In the above drawing, triangle ΔABC and triangle ΔDBC have the same base, *BC*, which has length b. Their areas are thus Area_{ABC}= (b · h_{1})/2 and Area_{DBC}= (b · h_{2})/2. And so the ratio of the areas is Area_{ABC}/Area_{DBC}= [(b · h_{1})/2]/[(b · h_{2})/2]= h1/ h2, or simply the ratio of their heights.

And similarly, triangles with the same height will have areas whose ratio is the same as the ratio of their bases:

Here, triangle ΔABC and triangle ΔACD have the same height (note that the height of an obtuse triangle like ΔABC can be outside the triangle!), h. Their areas are thus Area_{ABC}= (x · h)/2 and Area_{ACD}= (b · y)/2. And so the ratio of the areas is Area_{ABC}/Area_{ACD}= [(b · x)/2]/[(b · y)/2]= x/ y, or simply the ratio of their bases.

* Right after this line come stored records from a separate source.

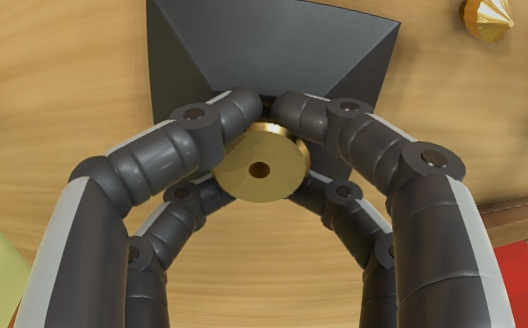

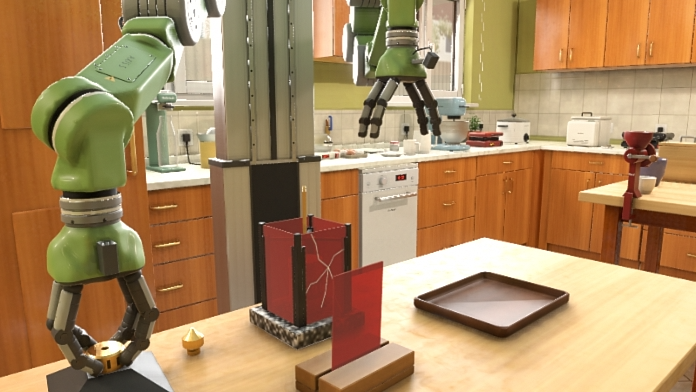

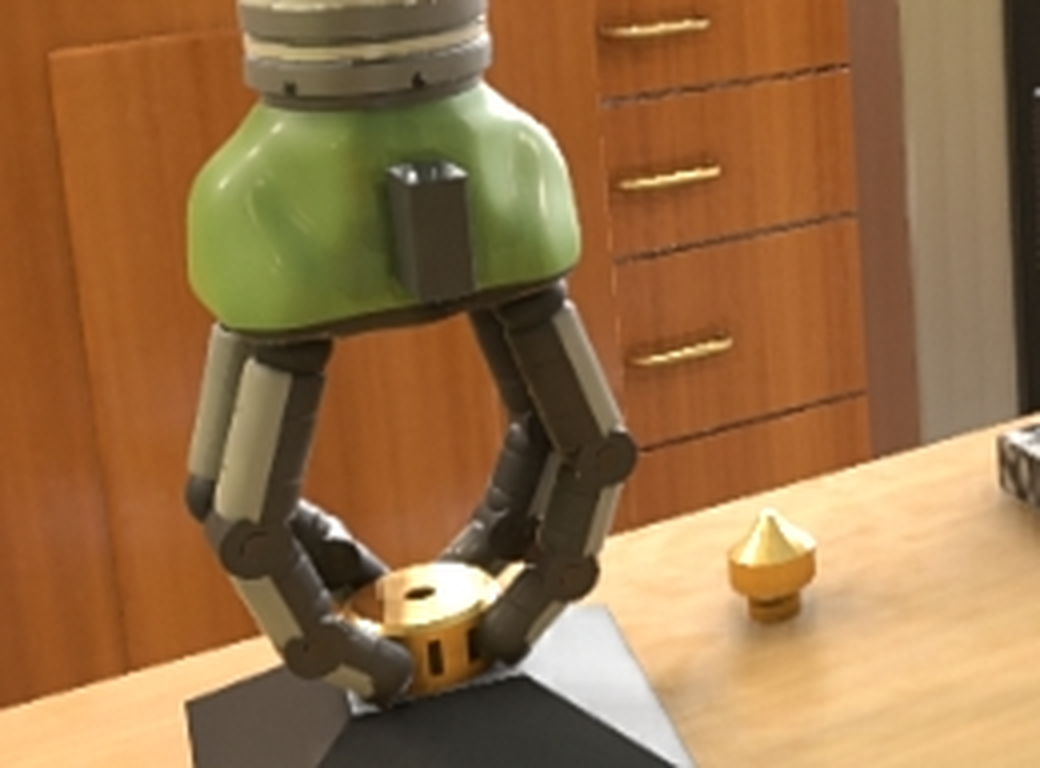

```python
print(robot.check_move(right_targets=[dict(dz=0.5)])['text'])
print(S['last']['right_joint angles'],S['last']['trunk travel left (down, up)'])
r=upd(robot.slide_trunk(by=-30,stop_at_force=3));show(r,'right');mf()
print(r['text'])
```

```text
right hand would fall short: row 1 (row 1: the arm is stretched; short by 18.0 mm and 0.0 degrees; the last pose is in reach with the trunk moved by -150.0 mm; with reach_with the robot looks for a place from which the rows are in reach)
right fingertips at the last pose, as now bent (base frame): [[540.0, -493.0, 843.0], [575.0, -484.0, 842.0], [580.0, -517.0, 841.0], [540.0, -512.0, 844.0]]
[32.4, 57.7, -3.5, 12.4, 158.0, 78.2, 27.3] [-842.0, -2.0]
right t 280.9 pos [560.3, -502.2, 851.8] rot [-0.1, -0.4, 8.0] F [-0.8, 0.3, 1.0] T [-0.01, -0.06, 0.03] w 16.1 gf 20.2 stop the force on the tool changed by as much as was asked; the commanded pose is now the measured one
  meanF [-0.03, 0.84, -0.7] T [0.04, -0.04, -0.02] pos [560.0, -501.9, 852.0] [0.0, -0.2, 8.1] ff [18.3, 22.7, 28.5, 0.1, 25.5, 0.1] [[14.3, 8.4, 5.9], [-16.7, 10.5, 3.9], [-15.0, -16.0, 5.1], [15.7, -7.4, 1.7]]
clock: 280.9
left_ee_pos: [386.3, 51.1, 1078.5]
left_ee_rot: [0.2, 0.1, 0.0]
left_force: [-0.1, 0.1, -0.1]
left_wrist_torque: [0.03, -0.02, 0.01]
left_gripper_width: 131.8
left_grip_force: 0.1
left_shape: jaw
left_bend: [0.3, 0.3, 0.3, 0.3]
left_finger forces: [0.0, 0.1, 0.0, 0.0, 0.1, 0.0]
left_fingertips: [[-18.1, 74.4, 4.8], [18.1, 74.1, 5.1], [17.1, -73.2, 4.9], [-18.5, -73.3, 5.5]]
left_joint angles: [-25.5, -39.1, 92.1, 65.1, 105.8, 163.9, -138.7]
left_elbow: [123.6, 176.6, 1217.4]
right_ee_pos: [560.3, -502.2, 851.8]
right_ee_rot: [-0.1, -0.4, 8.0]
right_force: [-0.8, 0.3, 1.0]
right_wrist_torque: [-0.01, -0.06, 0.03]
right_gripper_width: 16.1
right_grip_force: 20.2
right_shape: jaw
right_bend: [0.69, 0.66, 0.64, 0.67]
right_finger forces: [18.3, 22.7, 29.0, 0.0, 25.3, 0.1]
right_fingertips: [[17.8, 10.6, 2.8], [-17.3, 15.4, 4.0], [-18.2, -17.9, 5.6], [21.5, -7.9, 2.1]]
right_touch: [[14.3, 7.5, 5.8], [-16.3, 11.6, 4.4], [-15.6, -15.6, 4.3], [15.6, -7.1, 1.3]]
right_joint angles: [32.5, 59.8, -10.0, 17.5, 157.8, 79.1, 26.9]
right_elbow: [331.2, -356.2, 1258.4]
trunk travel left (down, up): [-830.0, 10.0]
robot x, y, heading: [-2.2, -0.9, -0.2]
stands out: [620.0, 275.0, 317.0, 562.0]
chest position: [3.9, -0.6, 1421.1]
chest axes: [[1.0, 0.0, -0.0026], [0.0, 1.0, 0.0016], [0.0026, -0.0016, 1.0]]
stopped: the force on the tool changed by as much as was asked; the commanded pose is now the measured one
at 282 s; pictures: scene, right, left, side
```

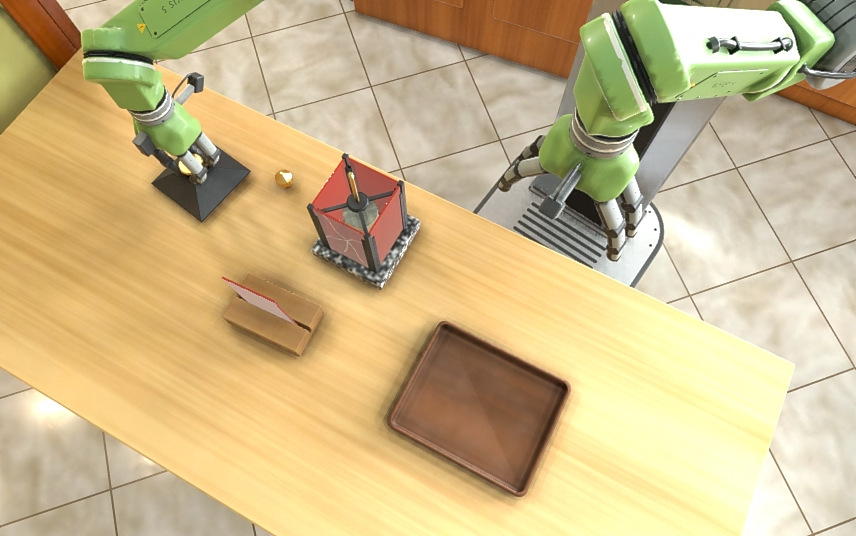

Triangles with the same height are often found between two parallel lines – like in this problem.

Let’s look at a (difficult!) geometry problem that makes use of the above property.

## Problem

*ABCD* is a deltoid, and line *AE* is parallel to *BC*. Triangle ΔAEB (the shaded area) has an area of 30. The ratio of the lengths of segments *DE* and *EC* is 4:3, or 3|*DE*|=4|*EC*|. What is the area of the deltoid?

## Strategy

Since we are asked to find the area of a shape, and we know the ratio of a couple of line segments, this is a hint to try and find triangles with the same height (or same base) as the one where we know the area.

The tricky thing here is to construct such triangles. We said, above, that triangles with the same height are often found between two parallel lines, and we have such parallel lines (AE||BC) – so we’ll try to construct such triangles between those two lines.

## Solution

Let’s draw the diagonal AC. We now have two triangles with the same base – ΔBAE and ΔCAE, (*AE* is the base of both of them), and also the same height, since they are between two parallel lines. It is easier to see this if we extend the base, *AE*.

Now draw the height of ΔCAE, *CF*, to the extended base. *GBCF* is a rectangle – since AE||BC (given) and CF||BG as they are both perpendicular to *GF*. So CF=BG.

But if ΔBAE and ΔCAE have the same base ** and** the same height, the have the same area! The area of ΔCAE is then also 30.

Now let’s look at triangles ΔADE and ΔCAE. They both have the same height (they share a common vertex – A, and their bases, *DE* and *EC*, are on the same line). So the ratio of their areas is the same as the ratio of their bases – which is given (4:3).

So if the area of ΔCAE is 30, the area of ΔADE is 30*4/3=40. The combined areas of ΔADE and ΔCAE is 30+40=70, and they form a triangle (ΔADC) which is half of the deltoid, so the total area of the deltoid is 140.